そのため、メールでのお悔やみは正式なマナーに反しているということを念頭に置き、贈る側との距離感を意識して使い分けるよう心掛けましょう。
なお、いくら親密な関係だからといってお悔やみの言葉をメールで伝えただけで完結してしまうのは、相手に対する礼儀が不足しています。
折を見て弔問に伺うなど、正式なマナーでお悔みの言葉を直接伝えるなどの配慮が必要です。
お悔やみのメールを送る際の注意点
このように、親しい関係性を前提として使うことができるお悔やみのメールですが、そこには口頭でお悔みの言葉を伝える時と同様に注意点があります。
ここでは、お悔やみの言葉をメールで送る際の注意点を解説します。
- 仲の良い相手でも敬語や丁寧語を使う
- 不幸が繰り返される忌み言葉は使わない
- 文字化けするようなローマ字や絵文字は使わない
- 「件名」を記載して一目でお悔やみのメールだとわかるようにする
- 本文はできるだけ簡潔に書く
仲の良い相手でも敬語や丁寧語を使う
お悔やみのメールが弔意を示すための行為である以上、文章内で使用する言葉は敬語や丁寧語を使用しなければなりません。
手紙のように極端に形式的な文章は必要ありませんが、敬称などは普段とは違う言葉遣いを心がけましょう。
不幸が繰り返される忌み言葉は使わない
口頭でお悔やみの言葉を伝えるときと同様に、メールでも不幸が繰り返されることを連想する言葉や不吉な言葉である忌み言葉の使用は厳禁です。
忌み言葉には次の言葉が含まれます。
- 重ね重ね
- たびたび
- ますます
- 返す返す
- 追って など
文字化けするようなローマ字や絵文字は使わない
「省略文字」「ローマ字」「記号」などはお使いのパソコンや携帯電話によっては、機械の誤作動を起こす「文字化け」という現象で正確に表示されない場合があります。
このような文字の使用は控えた方が良いでしょう。
「件名」を記載して一目でお悔やみのメールだとわかるようにする
お悔やみのメールでは件名を設定し、一目見てそのメールの内容がお悔やみのメールであると分かる配慮が必要です。

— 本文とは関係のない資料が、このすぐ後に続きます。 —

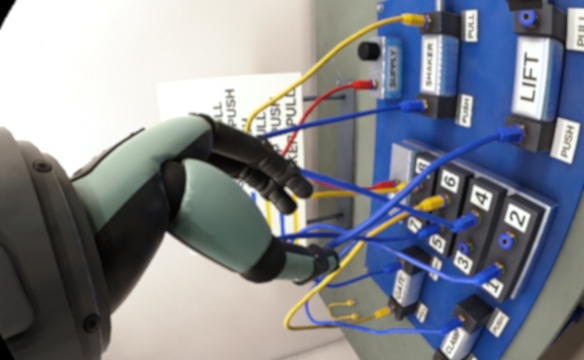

この際の件名は「○○よりお悔やみ申し上げます」とし、「心配しております」「何か手伝うことはありますか?」などの紛らわしい表現は控えましょう。
本文はできるだけ簡潔に書く
件名と同じように、メールの本文はできるだけ簡潔にまとめ読みやすさを意識した構成を心がけまましょう。

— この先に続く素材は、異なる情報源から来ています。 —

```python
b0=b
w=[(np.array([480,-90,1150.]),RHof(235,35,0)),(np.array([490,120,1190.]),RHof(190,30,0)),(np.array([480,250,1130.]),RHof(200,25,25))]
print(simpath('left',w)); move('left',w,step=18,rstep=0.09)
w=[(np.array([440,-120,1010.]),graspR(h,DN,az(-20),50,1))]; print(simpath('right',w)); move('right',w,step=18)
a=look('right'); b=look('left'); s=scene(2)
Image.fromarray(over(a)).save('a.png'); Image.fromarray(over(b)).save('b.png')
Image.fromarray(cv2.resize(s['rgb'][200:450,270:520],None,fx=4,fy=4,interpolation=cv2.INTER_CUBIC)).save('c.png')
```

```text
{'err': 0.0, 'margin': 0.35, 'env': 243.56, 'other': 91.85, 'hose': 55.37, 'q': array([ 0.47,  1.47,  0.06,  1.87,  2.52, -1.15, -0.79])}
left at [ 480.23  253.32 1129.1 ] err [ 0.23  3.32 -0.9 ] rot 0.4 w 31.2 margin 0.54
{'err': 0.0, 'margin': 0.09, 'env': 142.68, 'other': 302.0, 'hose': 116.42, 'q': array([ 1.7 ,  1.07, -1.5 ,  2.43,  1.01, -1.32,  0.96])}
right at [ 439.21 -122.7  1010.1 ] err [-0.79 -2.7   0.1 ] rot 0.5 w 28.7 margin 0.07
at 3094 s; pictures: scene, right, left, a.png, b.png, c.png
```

改行を繰り返した文章や時候の挨拶などから始まる文章は、忙しい相手にとっては煩わしく感じる場合もあるものです。
訃報をメールで伝える方法
ここまでは、訃報を伝えた側の遺族に対してかけるお悔やみのメールを解説しました。
ここからは、訃報そのものをメールで伝える方法を解説します。
メールに記載する内容
訃報メールに記載する内容は次のとおりです。
- 亡くなった日時
- 亡くなった時の年齢
- 亡くなった場所
- 死因(事故死・自殺の場合は記載しない)
- 社葬などを行う際は施主や葬儀委員長の氏名
- 「香典」「弔電」「供物」の受取について
- 葬儀形態
- 葬儀の日時
- 葬儀会場名(住所・電話番号)
- 喪主の氏名
なお、家族葬や直葬などで一般の弔問客を受け入れない葬儀を行う場合は、その旨を明確に記載し葬儀会場や葬儀日時については記載しない方が良いでしょう。
訃報をメールで伝える際の注意点
訃報連絡を送る際の注意点は次の5つです。
1. 内容は簡潔にまとめ分かりやすい文章を心掛ける
2. 季節感を表す時候の挨拶は避け本題から記載する
3. 名前・日時の書き間違いに注意する
4. メールを送信する前には相手のアドレスを確認して、その方が本当にメールを送っても良い相手なのかを確認する
5. 忌み言葉は避ける(詳しくは「お悔やみのメールを送る際の注意点」をご覧ください)
訃報をメールで伝える際の例文
訃報をメールで伝える場合は、相手の方との関係性によって文面を変える必要があります。
ここでは、次の関係性別に文例を紹介します。
親せきや近親者に送る例文
件名:○○(送り主氏名)より 訃報のお知らせ
父・○○につきましては、かねてより病気療養中でございましたが、このたび病状が悪化し、去る○○年○○月○○日、○○歳にて永眠いたしました。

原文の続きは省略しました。